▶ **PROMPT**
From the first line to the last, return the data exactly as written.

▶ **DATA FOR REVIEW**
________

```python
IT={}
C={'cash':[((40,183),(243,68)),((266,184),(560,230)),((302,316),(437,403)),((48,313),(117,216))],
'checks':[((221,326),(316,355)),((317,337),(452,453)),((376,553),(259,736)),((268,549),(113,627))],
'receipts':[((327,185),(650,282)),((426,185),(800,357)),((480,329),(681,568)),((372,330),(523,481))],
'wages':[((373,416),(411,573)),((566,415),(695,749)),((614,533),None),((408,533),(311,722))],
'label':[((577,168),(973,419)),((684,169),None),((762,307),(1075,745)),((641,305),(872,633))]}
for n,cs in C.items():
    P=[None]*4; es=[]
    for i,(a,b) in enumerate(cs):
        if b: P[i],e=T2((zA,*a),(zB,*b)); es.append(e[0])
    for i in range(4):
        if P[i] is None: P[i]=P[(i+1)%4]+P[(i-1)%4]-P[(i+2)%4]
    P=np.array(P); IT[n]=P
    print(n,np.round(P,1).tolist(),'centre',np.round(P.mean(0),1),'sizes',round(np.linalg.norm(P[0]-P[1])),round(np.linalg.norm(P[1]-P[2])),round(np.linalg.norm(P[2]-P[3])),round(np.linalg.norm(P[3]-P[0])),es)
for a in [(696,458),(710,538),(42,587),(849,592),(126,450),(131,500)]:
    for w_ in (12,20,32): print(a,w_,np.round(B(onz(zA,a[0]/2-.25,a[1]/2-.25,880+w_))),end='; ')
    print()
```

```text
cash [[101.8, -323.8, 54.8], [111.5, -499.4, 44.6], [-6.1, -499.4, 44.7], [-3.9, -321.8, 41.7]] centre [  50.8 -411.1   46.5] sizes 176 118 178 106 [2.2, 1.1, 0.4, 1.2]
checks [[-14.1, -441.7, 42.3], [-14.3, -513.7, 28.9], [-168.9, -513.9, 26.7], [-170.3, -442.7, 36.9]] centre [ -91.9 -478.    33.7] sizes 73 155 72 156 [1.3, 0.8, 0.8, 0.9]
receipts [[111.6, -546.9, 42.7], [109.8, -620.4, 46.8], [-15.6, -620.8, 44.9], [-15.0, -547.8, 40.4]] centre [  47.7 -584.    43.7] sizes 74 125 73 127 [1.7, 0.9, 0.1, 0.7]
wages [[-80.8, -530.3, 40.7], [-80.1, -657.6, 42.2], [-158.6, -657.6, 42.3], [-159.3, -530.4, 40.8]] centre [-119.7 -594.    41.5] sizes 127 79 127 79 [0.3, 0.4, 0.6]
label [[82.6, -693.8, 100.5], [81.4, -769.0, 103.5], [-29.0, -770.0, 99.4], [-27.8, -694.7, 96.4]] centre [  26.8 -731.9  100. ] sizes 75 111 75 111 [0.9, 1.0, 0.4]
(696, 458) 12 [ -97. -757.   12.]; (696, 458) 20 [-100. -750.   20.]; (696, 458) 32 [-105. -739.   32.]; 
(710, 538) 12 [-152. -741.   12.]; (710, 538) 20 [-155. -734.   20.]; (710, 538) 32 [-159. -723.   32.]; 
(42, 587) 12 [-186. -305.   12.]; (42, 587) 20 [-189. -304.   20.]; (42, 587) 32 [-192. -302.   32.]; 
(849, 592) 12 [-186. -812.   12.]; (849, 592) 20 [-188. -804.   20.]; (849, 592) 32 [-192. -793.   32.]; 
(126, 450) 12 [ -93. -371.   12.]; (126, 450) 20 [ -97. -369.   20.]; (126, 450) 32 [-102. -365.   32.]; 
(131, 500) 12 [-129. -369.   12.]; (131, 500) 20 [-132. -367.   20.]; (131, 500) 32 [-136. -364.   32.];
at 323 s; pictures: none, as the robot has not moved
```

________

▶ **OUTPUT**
```python
IT={}
C={'cash':[((40,183),(243,68)),((266,184),(560,230)),((302,316),(437,403)),((48,313),(117,216))],
'checks':[((221,326),(316,355)),((317,337),(452,453)),((376,553),(259,736)),((268,549),(113,627))],
'receipts':[((327,185),(650,282)),((426,185),(800,357)),((480,329),(681,568)),((372,330),(523,481))],
'wages':[((373,416),(411,573)),((566,415),(695,749)),((614,533),None),((408,533),(311,722))],
'label':[((577,168),(973,419)),((684,169),None),((762,307),(1075,745)),((641,305),(872,633))]}
for n,cs in C.items():
    P=[None]*4; es=[]
    for i,(a,b) in enumerate(cs):
        if b: P[i],e=T2((zA,*a),(zB,*b)); es.append(e[0])
    for i in range(4):
        if P[i] is None: P[i]=P[(i+1)%4]+P[(i-1)%4]-P[(i+2)%4]
    P=np.array(P); IT[n]=P
    print(n,np.round(P,1).tolist(),'centre',np.round(P.mean(0),1),'sizes',round(np.linalg.norm(P[0]-P[1])),round(np.linalg.norm(P[1]-P[2])),round(np.linalg.norm(P[2]-P[3])),round(np.linalg.norm(P[3]-P[0])),es)
for a in [(696,458),(710,538),(42,587),(849,592),(126,450),(131,500)]:
    for w_ in (12,20,32): print(a,w_,np.round(B(onz(zA,a[0]/2-.25,a[1]/2-.25,880+w_))),end='; ')
    print()
```

```text
cash [[101.8, -323.8, 54.8], [111.5, -499.4, 44.6], [-6.1, -499.4, 44.7], [-3.9, -321.8, 41.7]] centre [  50.8 -411.1   46.5] sizes 176 118 178 106 [2.2, 1.1, 0.4, 1.2]
checks [[-14.1, -441.7, 42.3], [-14.3, -513.7, 28.9], [-168.9, -513.9, 26.7], [-170.3, -442.7, 36.9]] centre [ -91.9 -478.    33.7] sizes 73 155 72 156 [1.3, 0.8, 0.8, 0.9]
receipts [[111.6, -546.9, 42.7], [109.8, -620.4, 46.8], [-15.6, -620.8, 44.9], [-15.0, -547.8, 40.4]] centre [  47.7 -584.    43.7] sizes 74 125 73 127 [1.7, 0.9, 0.1, 0.7]
wages [[-80.8, -530.3, 40.7], [-80.1, -657.6, 42.2], [-158.6, -657.6, 42.3], [-159.3, -530.4, 40.8]] centre [-119.7 -594.    41.5] sizes 127 79 127 79 [0.3, 0.4, 0.6]
label [[82.6, -693.8, 100.5], [81.4, -769.0, 103.5], [-29.0, -770.0, 99.4], [-27.8, -694.7, 96.4]] centre [  26.8 -731.9  100. ] sizes 75 111 75 111 [0.9, 1.0, 0.4]
(696, 458) 12 [ -97. -757.   12.]; (696, 458) 20 [-100. -750.   20.]; (696, 458) 32 [-105. -739.   32.]; 
(710, 538) 12 [-152. -741.   12.]; (710, 538) 20 [-155. -734.   20.]; (710, 538) 32 [-159. -723.   32.]; 
(42, 587) 12 [-186. -305.   12.]; (42, 587) 20 [-189. -304.   20.]; (42, 587) 32 [-192. -302.   32.]; 
(849, 592) 12 [-186. -812.   12.]; (849, 592) 20 [-188. -804.   20.]; (849, 592) 32 [-192. -793.   32.]; 
(126, 450) 12 [ -93. -371.   12.]; (126, 450) 20 [ -97. -369.   20.]; (126, 450) 32 [-102. -365.   32.]; 
(131, 500) 12 [-129. -369.   12.]; (131, 500) 20 [-132. -367.   20.]; (131, 500) 32 [-136. -364.   32.];
at 323 s; pictures: none, as the robot has not moved
```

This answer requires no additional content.